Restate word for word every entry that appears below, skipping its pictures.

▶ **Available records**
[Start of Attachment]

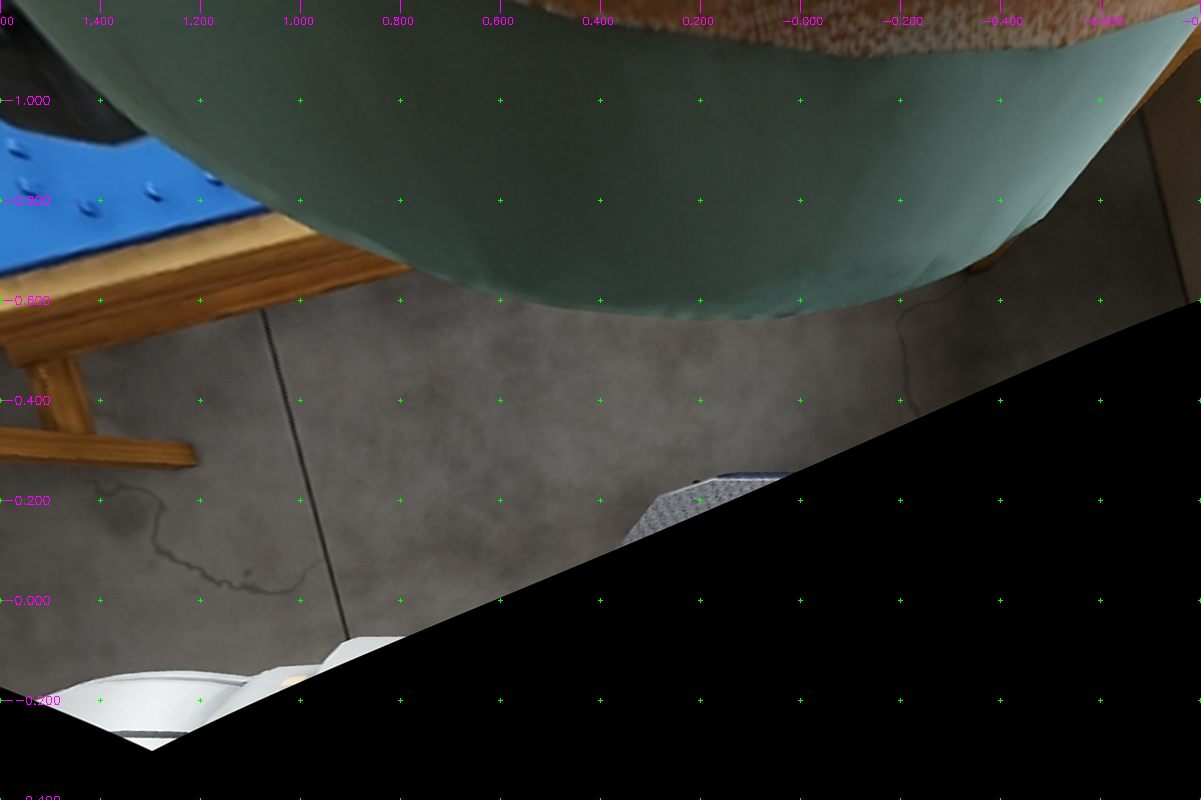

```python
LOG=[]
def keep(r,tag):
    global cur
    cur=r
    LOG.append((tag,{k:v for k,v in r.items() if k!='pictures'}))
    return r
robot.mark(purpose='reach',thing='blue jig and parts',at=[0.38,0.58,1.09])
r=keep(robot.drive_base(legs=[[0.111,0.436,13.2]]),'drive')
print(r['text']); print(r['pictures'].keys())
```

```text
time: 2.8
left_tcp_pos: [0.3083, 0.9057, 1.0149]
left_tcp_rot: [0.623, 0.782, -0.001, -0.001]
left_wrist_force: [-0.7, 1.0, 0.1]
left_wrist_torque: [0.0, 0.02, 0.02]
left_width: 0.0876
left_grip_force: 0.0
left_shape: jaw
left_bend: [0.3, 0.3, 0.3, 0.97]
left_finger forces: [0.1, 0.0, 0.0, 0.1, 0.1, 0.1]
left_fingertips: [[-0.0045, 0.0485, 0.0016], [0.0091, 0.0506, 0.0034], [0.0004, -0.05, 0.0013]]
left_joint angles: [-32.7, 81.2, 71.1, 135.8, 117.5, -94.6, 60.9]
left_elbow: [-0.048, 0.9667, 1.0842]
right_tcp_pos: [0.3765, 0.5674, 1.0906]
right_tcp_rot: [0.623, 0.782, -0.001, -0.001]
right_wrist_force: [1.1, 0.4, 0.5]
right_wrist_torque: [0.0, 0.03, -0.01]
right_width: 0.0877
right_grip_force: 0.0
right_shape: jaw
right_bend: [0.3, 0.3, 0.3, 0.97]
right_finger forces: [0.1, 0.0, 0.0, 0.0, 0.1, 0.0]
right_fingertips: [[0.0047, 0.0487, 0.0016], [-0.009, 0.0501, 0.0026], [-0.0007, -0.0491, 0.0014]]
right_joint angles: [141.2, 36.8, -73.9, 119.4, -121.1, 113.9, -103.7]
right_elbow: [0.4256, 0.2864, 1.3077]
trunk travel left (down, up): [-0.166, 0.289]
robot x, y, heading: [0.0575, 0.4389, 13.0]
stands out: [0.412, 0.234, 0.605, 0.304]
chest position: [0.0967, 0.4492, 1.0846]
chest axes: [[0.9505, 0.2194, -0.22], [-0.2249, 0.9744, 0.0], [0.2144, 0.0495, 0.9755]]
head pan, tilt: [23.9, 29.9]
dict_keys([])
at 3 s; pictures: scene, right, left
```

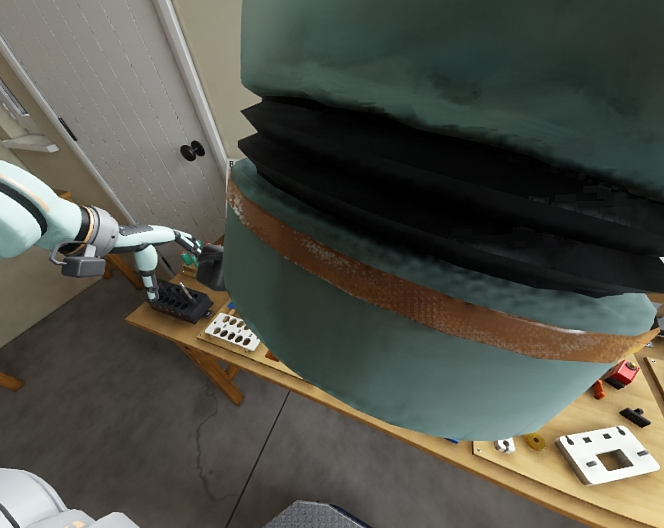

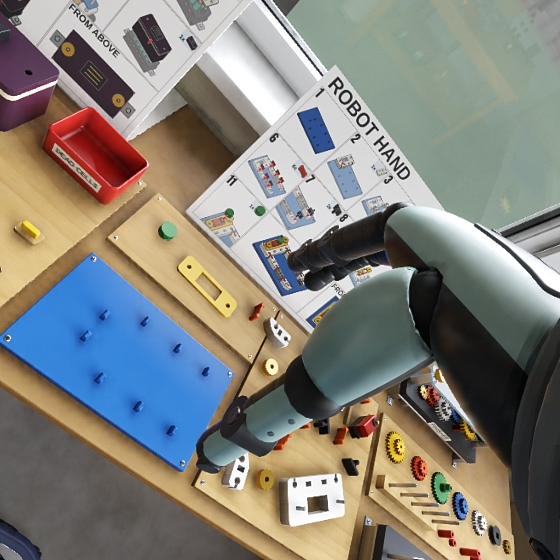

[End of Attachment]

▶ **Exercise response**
```python
LOG=[]
def keep(r,tag):
    global cur
    cur=r
    LOG.append((tag,{k:v for k,v in r.items() if k!='pictures'}))
    return r
robot.mark(purpose='reach',thing='blue jig and parts',at=[0.38,0.58,1.09])
r=keep(robot.drive_base(legs=[[0.111,0.436,13.2]]),'drive')
print(r['text']); print(r['pictures'].keys())
```

```text
time: 2.8
left_tcp_pos: [0.3083, 0.9057, 1.0149]
left_tcp_rot: [0.623, 0.782, -0.001, -0.001]
left_wrist_force: [-0.7, 1.0, 0.1]
left_wrist_torque: [0.0, 0.02, 0.02]
left_width: 0.0876
left_grip_force: 0.0
left_shape: jaw
left_bend: [0.3, 0.3, 0.3, 0.97]
left_finger forces: [0.1, 0.0, 0.0, 0.1, 0.1, 0.1]
left_fingertips: [[-0.0045, 0.0485, 0.0016], [0.0091, 0.0506, 0.0034], [0.0004, -0.05, 0.0013]]
left_joint angles: [-32.7, 81.2, 71.1, 135.8, 117.5, -94.6, 60.9]
left_elbow: [-0.048, 0.9667, 1.0842]
right_tcp_pos: [0.3765, 0.5674, 1.0906]
right_tcp_rot: [0.623, 0.782, -0.001, -0.001]
right_wrist_force: [1.1, 0.4, 0.5]
right_wrist_torque: [0.0, 0.03, -0.01]
right_width: 0.0877
right_grip_force: 0.0
right_shape: jaw
right_bend: [0.3, 0.3, 0.3, 0.97]
right_finger forces: [0.1, 0.0, 0.0, 0.0, 0.1, 0.0]
right_fingertips: [[0.0047, 0.0487, 0.0016], [-0.009, 0.0501, 0.0026], [-0.0007, -0.0491, 0.0014]]
right_joint angles: [141.2, 36.8, -73.9, 119.4, -121.1, 113.9, -103.7]
right_elbow: [0.4256, 0.2864, 1.3077]
trunk travel left (down, up): [-0.166, 0.289]
robot x, y, heading: [0.0575, 0.4389, 13.0]
stands out: [0.412, 0.234, 0.605, 0.304]
chest position: [0.0967, 0.4492, 1.0846]
chest axes: [[0.9505, 0.2194, -0.22], [-0.2249, 0.9744, 0.0], [0.2144, 0.0495, 0.9755]]
head pan, tilt: [23.9, 29.9]
dict_keys([])
at 3 s; pictures: scene, right, left
```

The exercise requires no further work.